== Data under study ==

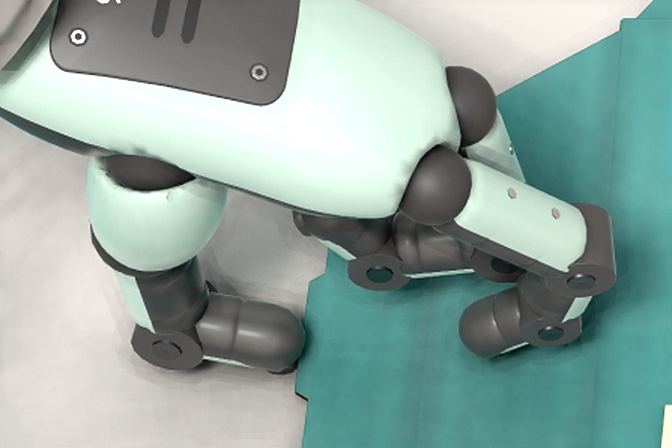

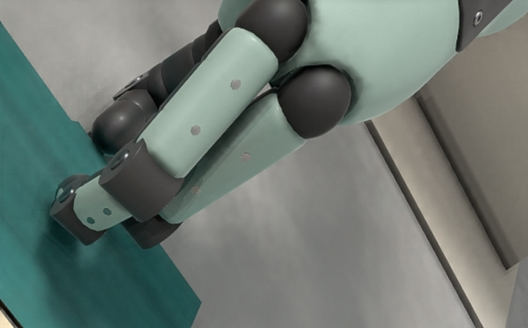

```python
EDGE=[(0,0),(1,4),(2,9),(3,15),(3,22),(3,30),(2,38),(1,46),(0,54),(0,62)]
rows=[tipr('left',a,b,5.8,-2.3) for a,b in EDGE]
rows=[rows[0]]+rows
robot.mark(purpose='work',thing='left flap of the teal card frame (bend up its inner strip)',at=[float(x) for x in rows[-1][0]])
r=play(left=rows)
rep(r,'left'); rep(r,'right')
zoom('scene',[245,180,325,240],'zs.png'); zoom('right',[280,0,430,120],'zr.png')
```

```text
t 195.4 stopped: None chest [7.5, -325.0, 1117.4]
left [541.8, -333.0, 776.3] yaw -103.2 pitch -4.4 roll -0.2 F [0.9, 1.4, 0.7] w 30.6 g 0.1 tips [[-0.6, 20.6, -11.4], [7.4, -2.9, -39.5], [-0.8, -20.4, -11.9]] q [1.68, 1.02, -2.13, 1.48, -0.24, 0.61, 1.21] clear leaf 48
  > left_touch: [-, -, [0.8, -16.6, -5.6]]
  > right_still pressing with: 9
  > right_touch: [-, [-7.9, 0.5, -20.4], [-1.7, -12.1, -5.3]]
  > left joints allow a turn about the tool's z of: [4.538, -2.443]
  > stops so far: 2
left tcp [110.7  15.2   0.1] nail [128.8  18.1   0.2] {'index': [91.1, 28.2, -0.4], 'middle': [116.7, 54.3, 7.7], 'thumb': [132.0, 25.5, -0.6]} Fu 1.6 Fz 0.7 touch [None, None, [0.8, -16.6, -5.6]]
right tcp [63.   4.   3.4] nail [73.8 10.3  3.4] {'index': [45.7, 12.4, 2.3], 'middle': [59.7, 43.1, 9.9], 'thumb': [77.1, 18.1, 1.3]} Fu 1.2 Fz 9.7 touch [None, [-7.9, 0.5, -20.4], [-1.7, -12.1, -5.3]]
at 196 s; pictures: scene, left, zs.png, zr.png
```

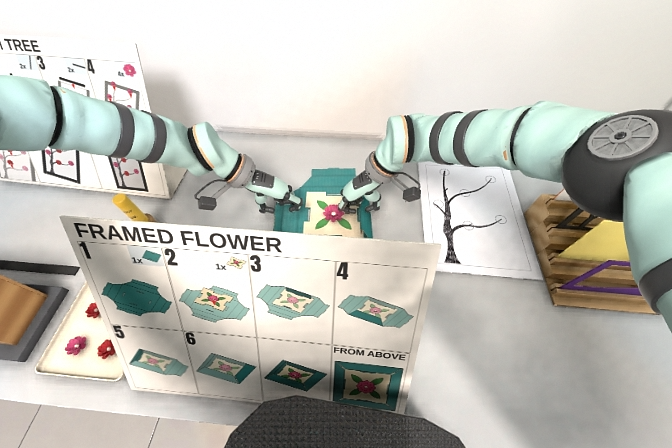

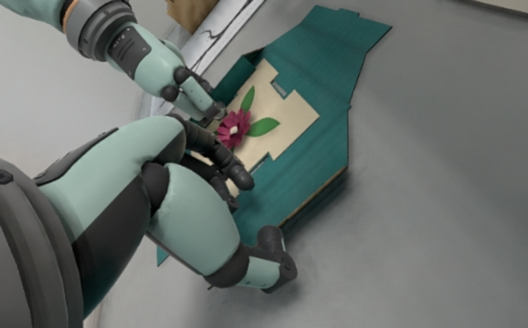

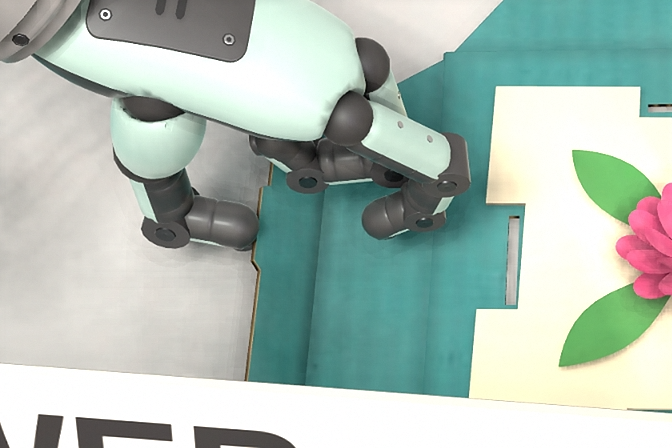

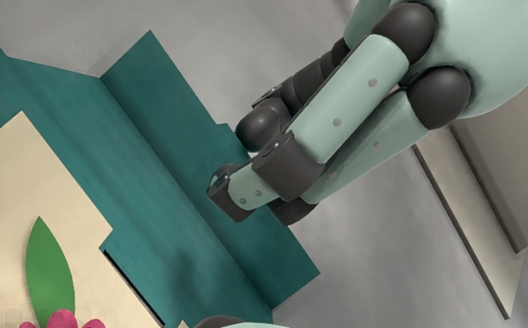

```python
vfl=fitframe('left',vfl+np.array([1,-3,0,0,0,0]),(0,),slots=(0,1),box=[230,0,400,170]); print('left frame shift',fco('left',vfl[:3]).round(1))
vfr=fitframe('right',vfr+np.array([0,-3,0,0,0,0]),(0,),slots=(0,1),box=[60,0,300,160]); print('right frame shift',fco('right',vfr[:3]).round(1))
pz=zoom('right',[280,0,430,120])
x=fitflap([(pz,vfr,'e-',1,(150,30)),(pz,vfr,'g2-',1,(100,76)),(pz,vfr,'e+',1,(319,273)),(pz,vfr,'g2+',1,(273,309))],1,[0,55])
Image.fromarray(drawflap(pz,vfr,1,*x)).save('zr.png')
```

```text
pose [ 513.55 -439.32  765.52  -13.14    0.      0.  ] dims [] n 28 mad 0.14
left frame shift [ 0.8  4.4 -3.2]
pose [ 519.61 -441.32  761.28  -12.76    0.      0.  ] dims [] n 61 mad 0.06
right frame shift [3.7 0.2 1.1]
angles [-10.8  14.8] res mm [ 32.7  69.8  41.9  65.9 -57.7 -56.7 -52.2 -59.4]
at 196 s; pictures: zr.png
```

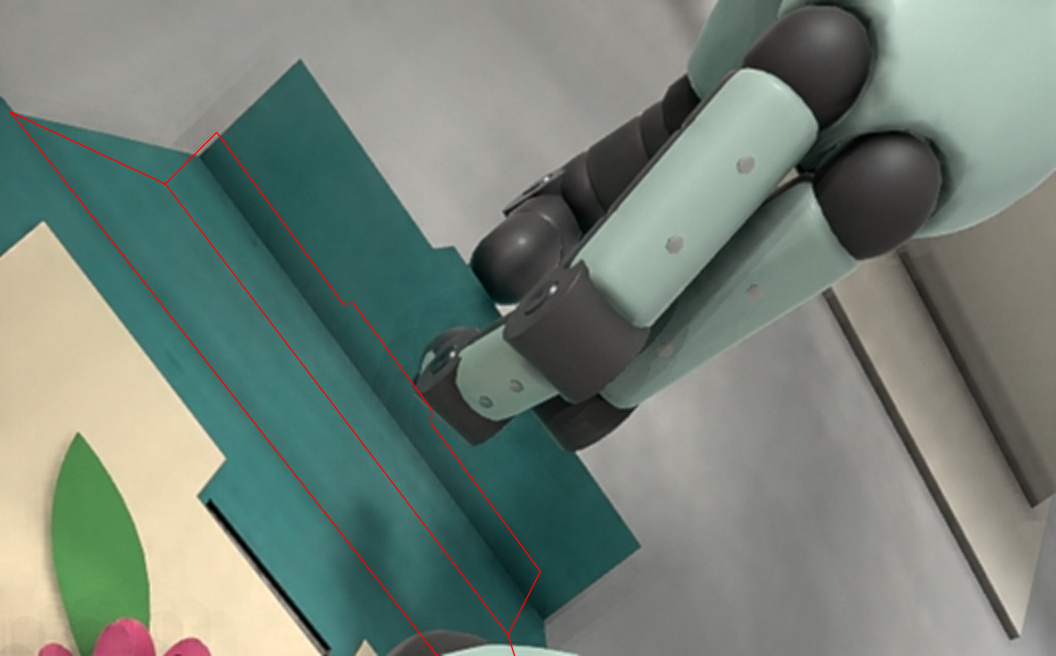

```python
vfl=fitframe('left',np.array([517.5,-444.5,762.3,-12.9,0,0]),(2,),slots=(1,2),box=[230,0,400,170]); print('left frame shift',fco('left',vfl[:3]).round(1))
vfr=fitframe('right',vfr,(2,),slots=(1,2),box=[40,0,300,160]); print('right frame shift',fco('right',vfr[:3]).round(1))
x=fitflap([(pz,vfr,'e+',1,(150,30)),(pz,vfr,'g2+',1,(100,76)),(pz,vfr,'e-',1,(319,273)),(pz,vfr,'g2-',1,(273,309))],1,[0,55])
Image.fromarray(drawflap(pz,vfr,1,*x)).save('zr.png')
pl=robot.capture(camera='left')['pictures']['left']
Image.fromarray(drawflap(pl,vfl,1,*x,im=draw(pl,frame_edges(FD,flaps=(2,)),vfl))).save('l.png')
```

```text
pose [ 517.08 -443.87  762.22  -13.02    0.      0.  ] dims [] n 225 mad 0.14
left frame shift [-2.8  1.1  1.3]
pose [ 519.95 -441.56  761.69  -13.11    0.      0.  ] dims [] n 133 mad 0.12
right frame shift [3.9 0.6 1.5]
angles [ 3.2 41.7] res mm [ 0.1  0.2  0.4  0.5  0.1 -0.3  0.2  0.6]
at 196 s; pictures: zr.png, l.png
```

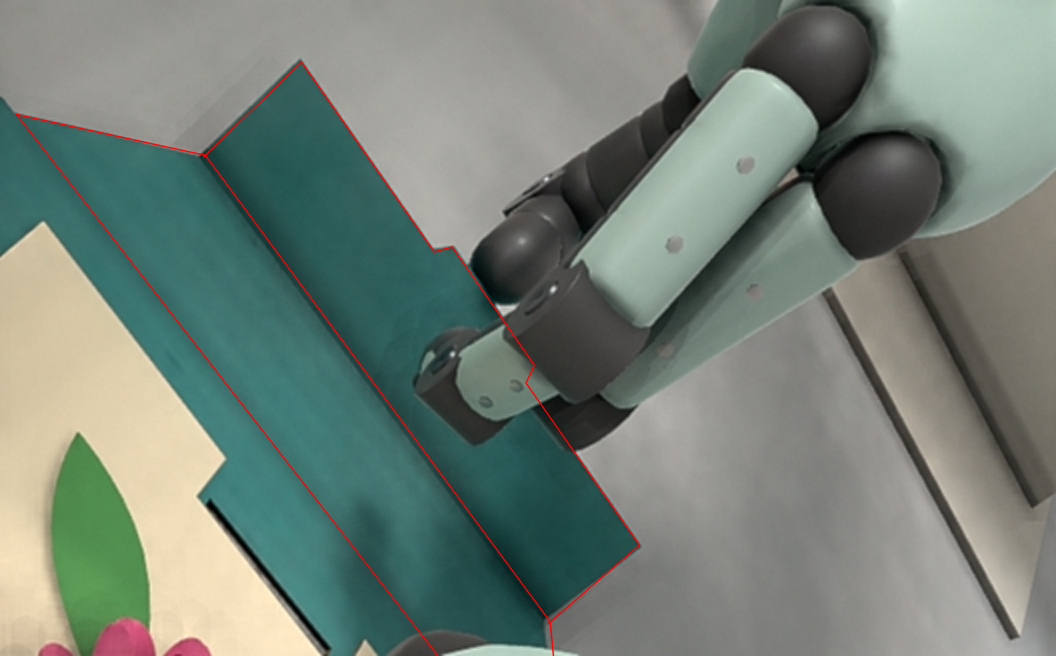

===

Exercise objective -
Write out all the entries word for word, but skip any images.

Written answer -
```python
EDGE=[(0,0),(1,4),(2,9),(3,15),(3,22),(3,30),(2,38),(1,46),(0,54),(0,62)]
rows=[tipr('left',a,b,5.8,-2.3) for a,b in EDGE]
rows=[rows[0]]+rows
robot.mark(purpose='work',thing='left flap of the teal card frame (bend up its inner strip)',at=[float(x) for x in rows[-1][0]])
r=play(left=rows)
rep(r,'left'); rep(r,'right')
zoom('scene',[245,180,325,240],'zs.png'); zoom('right',[280,0,430,120],'zr.png')
```

```text
t 195.4 stopped: None chest [7.5, -325.0, 1117.4]
left [541.8, -333.0, 776.3] yaw -103.2 pitch -4.4 roll -0.2 F [0.9, 1.4, 0.7] w 30.6 g 0.1 tips [[-0.6, 20.6, -11.4], [7.4, -2.9, -39.5], [-0.8, -20.4, -11.9]] q [1.68, 1.02, -2.13, 1.48, -0.24, 0.61, 1.21] clear leaf 48
  > left_touch: [-, -, [0.8, -16.6, -5.6]]
  > right_still pressing with: 9
  > right_touch: [-, [-7.9, 0.5, -20.4], [-1.7, -12.1, -5.3]]
  > left joints allow a turn about the tool's z of: [4.538, -2.443]
  > stops so far: 2
left tcp [110.7  15.2   0.1] nail [128.8  18.1   0.2] {'index': [91.1, 28.2, -0.4], 'middle': [116.7, 54.3, 7.7], 'thumb': [132.0, 25.5, -0.6]} Fu 1.6 Fz 0.7 touch [None, None, [0.8, -16.6, -5.6]]
right tcp [63.   4.   3.4] nail [73.8 10.3  3.4] {'index': [45.7, 12.4, 2.3], 'middle': [59.7, 43.1, 9.9], 'thumb': [77.1, 18.1, 1.3]} Fu 1.2 Fz 9.7 touch [None, [-7.9, 0.5, -20.4], [-1.7, -12.1, -5.3]]
at 196 s; pictures: scene, left, zs.png, zr.png
```





```python
vfl=fitframe('left',vfl+np.array([1,-3,0,0,0,0]),(0,),slots=(0,1),box=[230,0,400,170]); print('left frame shift',fco('left',vfl[:3]).round(1))
vfr=fitframe('right',vfr+np.array([0,-3,0,0,0,0]),(0,),slots=(0,1),box=[60,0,300,160]); print('right frame shift',fco('right',vfr[:3]).round(1))
pz=zoom('right',[280,0,430,120])
x=fitflap([(pz,vfr,'e-',1,(150,30)),(pz,vfr,'g2-',1,(100,76)),(pz,vfr,'e+',1,(319,273)),(pz,vfr,'g2+',1,(273,309))],1,[0,55])
Image.fromarray(drawflap(pz,vfr,1,*x)).save('zr.png')
```

```text
pose [ 513.55 -439.32  765.52  -13.14    0.      0.  ] dims [] n 28 mad 0.14
left frame shift [ 0.8  4.4 -3.2]
pose [ 519.61 -441.32  761.28  -12.76    0.      0.  ] dims [] n 61 mad 0.06
right frame shift [3.7 0.2 1.1]
angles [-10.8  14.8] res mm [ 32.7  69.8  41.9  65.9 -57.7 -56.7 -52.2 -59.4]
at 196 s; pictures: zr.png
```


```python
vfl=fitframe('left',np.array([517.5,-444.5,762.3,-12.9,0,0]),(2,),slots=(1,2),box=[230,0,400,170]); print('left frame shift',fco('left',vfl[:3]).round(1))
vfr=fitframe('right',vfr,(2,),slots=(1,2),box=[40,0,300,160]); print('right frame shift',fco('right',vfr[:3]).round(1))
x=fitflap([(pz,vfr,'e+',1,(150,30)),(pz,vfr,'g2+',1,(100,76)),(pz,vfr,'e-',1,(319,273)),(pz,vfr,'g2-',1,(273,309))],1,[0,55])
Image.fromarray(drawflap(pz,vfr,1,*x)).save('zr.png')
pl=robot.capture(camera='left')['pictures']['left']
Image.fromarray(drawflap(pl,vfl,1,*x,im=draw(pl,frame_edges(FD,flaps=(2,)),vfl))).save('l.png')
```

```text
pose [ 517.08 -443.87  762.22  -13.02    0.      0.  ] dims [] n 225 mad 0.14
left frame shift [-2.8  1.1  1.3]
pose [ 519.95 -441.56  761.69  -13.11    0.      0.  ] dims [] n 133 mad 0.12
right frame shift [3.9 0.6 1.5]
angles [ 3.2 41.7] res mm [ 0.1  0.2  0.4  0.5  0.1 -0.3  0.2  0.6]
at 196 s; pictures: zr.png, l.png
```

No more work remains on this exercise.